The Morales government has responded with indignation, asserting its right to establish national policy and claiming that the anti-highway protestors are tools of the U.S. government sent to undermine President Morales.

The same claim, by the way, is being made by President Correa in his battles with many indigenous leaders. Despite the lack of substantive evidence of a plot in either case, neither of these groups would ever be an easy ally of the United States. Truth be told, these groups' traditional demands of collective control over their lands and their rejection (in many cases) of capitalism and international investment, harkens back to an ill-defined, glorified past that remains at odds with many elements of modern economic development and globalization.

Bolivia is a majority indigenous country; 62 percent of the population identifies itself as such according to the 2001 census. But this is a false number, given that the census forced respondents to choose between European descendent and indigenous with no option for mixed heritage or "mestizo." Nevertheless, Bolivia remains a deeply rural, diverse and indigenous country. To give an idea, Bolivia boasts over 25 different indigenous languages in the country--the greatest number of indigenous languages per capita in the hemisphere.

In both Ecuador and Bolivia, many of these groups have remained focused on a narrow policy agenda of land rights and state recognition of diversity and anti-discrimination. The latter two issues are understandable given the repression and exclusion of indigenous groups for centuries.

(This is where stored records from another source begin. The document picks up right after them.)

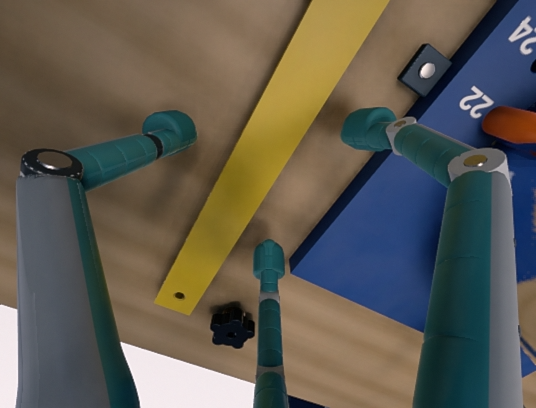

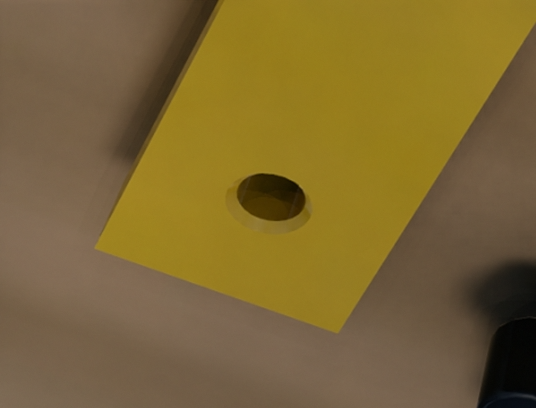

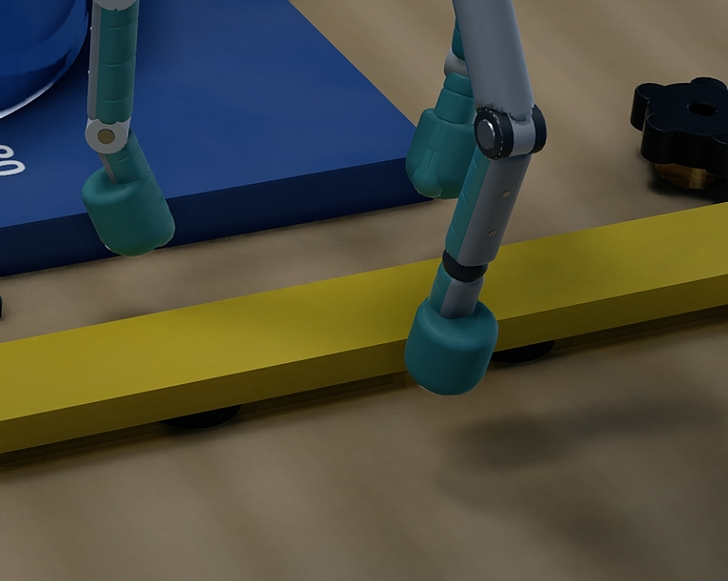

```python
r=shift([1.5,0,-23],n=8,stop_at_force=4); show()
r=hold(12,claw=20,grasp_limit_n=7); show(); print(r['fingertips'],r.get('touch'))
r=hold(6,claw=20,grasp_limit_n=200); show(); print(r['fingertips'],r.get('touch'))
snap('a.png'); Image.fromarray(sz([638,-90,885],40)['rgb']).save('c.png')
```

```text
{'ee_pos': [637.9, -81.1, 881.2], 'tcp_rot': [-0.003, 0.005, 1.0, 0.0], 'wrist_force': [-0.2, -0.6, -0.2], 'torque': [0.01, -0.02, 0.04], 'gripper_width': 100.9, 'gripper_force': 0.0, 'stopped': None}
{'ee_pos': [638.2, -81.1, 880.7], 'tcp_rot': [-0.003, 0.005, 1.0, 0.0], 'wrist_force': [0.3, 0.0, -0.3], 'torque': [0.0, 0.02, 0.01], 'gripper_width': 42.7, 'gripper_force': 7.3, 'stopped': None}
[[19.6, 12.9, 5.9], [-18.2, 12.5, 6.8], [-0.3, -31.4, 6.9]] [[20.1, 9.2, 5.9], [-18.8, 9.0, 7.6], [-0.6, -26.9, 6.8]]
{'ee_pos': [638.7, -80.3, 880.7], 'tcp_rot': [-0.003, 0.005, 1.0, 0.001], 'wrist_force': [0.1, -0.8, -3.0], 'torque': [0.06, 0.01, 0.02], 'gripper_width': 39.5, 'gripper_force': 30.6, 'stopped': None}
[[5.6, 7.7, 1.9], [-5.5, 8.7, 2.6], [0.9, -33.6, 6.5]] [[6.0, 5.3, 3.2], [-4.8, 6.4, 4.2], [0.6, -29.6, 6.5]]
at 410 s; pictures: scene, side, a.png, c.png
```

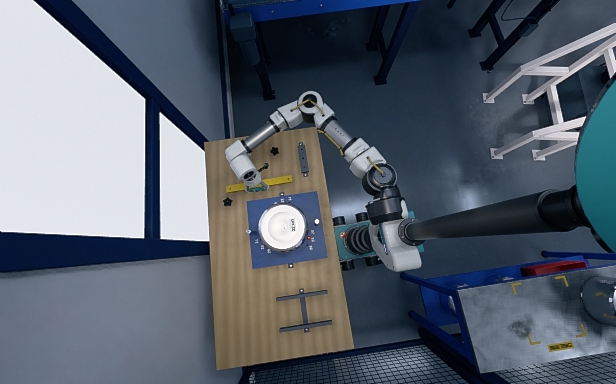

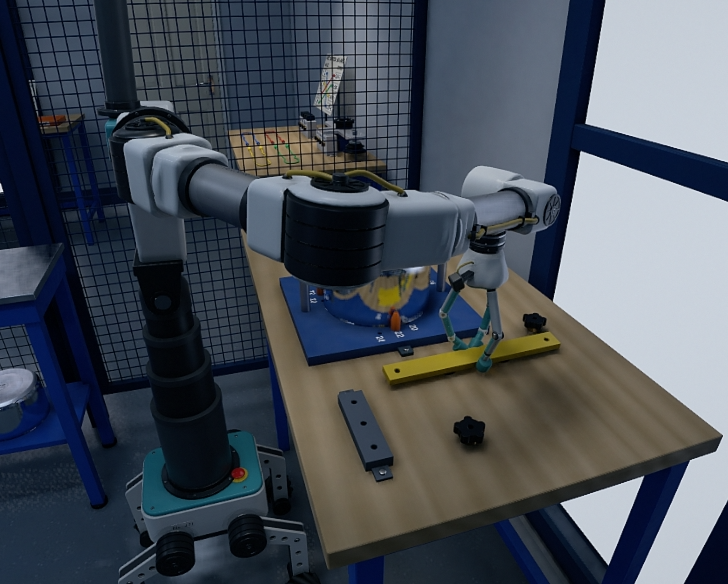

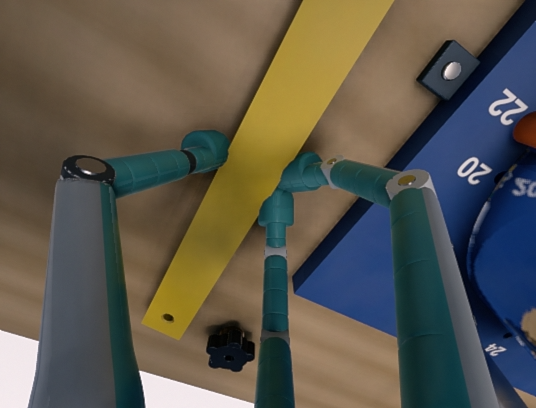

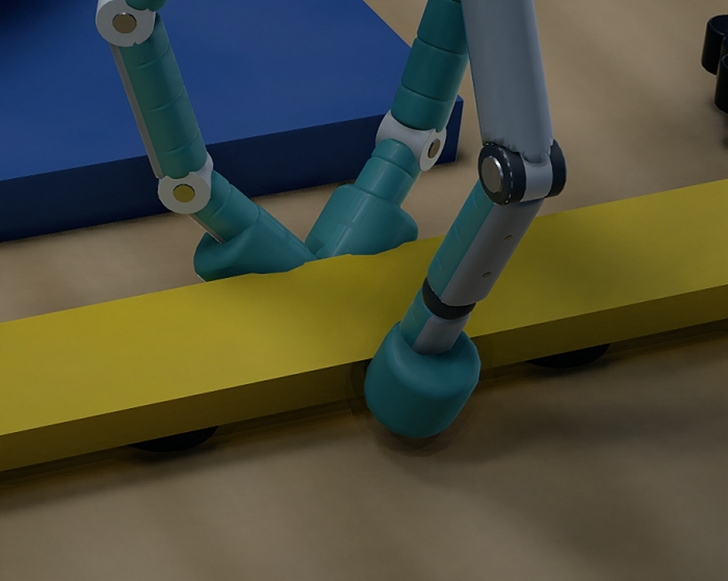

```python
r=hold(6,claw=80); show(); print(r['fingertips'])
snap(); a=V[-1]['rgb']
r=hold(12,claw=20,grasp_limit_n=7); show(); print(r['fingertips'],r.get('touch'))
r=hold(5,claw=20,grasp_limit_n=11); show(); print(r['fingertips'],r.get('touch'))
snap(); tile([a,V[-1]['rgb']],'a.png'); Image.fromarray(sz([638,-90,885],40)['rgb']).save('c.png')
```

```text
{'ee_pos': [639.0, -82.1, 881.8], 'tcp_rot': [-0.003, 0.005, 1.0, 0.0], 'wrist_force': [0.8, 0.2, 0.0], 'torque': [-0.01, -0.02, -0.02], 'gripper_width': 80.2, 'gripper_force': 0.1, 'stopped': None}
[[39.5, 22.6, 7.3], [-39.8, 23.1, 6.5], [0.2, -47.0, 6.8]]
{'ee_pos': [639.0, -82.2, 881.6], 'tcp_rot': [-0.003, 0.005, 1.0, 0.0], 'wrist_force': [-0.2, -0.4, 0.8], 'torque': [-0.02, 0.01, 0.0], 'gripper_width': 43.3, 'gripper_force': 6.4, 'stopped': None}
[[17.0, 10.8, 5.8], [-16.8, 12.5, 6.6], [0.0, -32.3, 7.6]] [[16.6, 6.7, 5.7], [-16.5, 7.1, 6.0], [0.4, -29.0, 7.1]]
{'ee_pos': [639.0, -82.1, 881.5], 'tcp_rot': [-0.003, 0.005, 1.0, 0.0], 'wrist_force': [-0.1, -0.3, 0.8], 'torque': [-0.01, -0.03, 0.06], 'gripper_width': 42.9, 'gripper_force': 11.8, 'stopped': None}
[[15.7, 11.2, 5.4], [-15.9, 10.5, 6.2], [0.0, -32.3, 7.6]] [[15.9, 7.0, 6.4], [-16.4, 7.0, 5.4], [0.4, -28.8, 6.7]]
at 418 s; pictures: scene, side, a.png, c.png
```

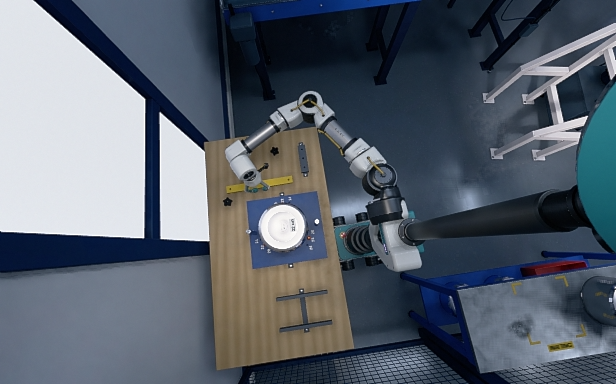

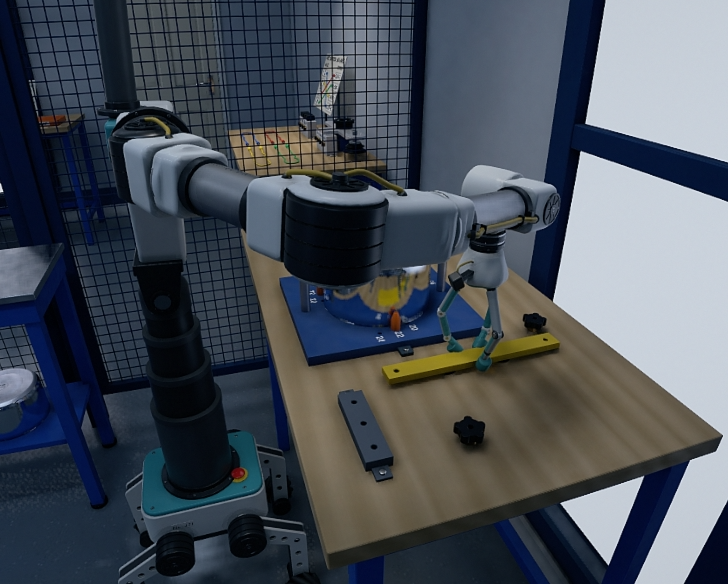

But they do not translate into a social agenda for populations that according to a number of sources still suffer from some of the highest rates of malnutrition and infant mortality and some of the lowest rates of literacy and educational access in the hemisphere.

None of this excuses the heavy-handed reactions of the Ecuadorian and Bolivian governments in their responses to these groups. In both countries, the government reaction has been the exaggerated one of indignation against a defector.

But the dilemma of both governments points to serious challenges to the countries they govern and to the region today.

The future of the very real gains in political representation and social inclusion rests on the capacity of these new groups and governments to address and adapt long-festering demands within the constraints of modern politics and economics. On one side, a polarizing Manichean policy of painting those demands as subversive and on the other, intransigence and inflexibility will undermine the very real advances that have been made and a fragile balance.